Recent research suggests that some microorganisms in the 5,300-year-old remains of Ötzi the Iceman may be metabolically active, despite his long-term ice preservation.

Ötzi’s mummified remains were discovered in 1991, as they melted from a glacier in the Alps near the Austria-Italy border. He is estimated to have lived between 3350 and 3120 BC. Over the last 35 years, studies of his remains revealed significant insights, including his probable dark complexion and baldness, and the fact that he had numerous tattoos. An arrow wound in his shoulder indicates he was murdered.

Ötzi is currently housed at the South Tyrol Archaeological Museum in Bolzano, Italy, under conditions that replicate those of his original icy environment: -6°C (21°F) with 99% relative humidity.

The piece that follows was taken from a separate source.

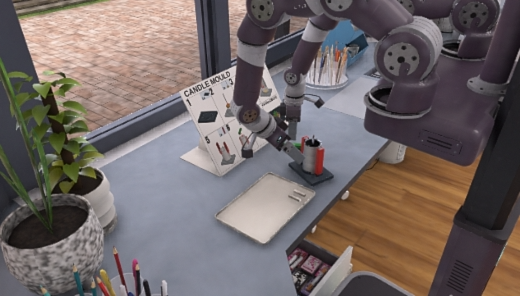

Researchers, including Frank Meixner from the Eulac Institute Mummy Research Institute, analyzed skin swabs, tissue fragments, and thawed water samples from Ötzi, collected in 1992, 2010, and 2019. They compared these to soil and ice samples from the discovery site in the 1990s.

Both ancient and modern microorganisms have been identified in Ötzi, with some possibly remaining metabolically active. “We can differentiate between Ötzi’s endogenous gut bacteria and those that entered his body from the environment after death,” Meixner explains.

Metagenomic analysis of internal tissues conducted by the research team has revealed specialized bacteria that thrive in mammalian intestines without oxygen, such as Treponema and Kineotrix. The extent of DNA damage in these bacteria suggests they were living in Ötzi’s body during his lifetime.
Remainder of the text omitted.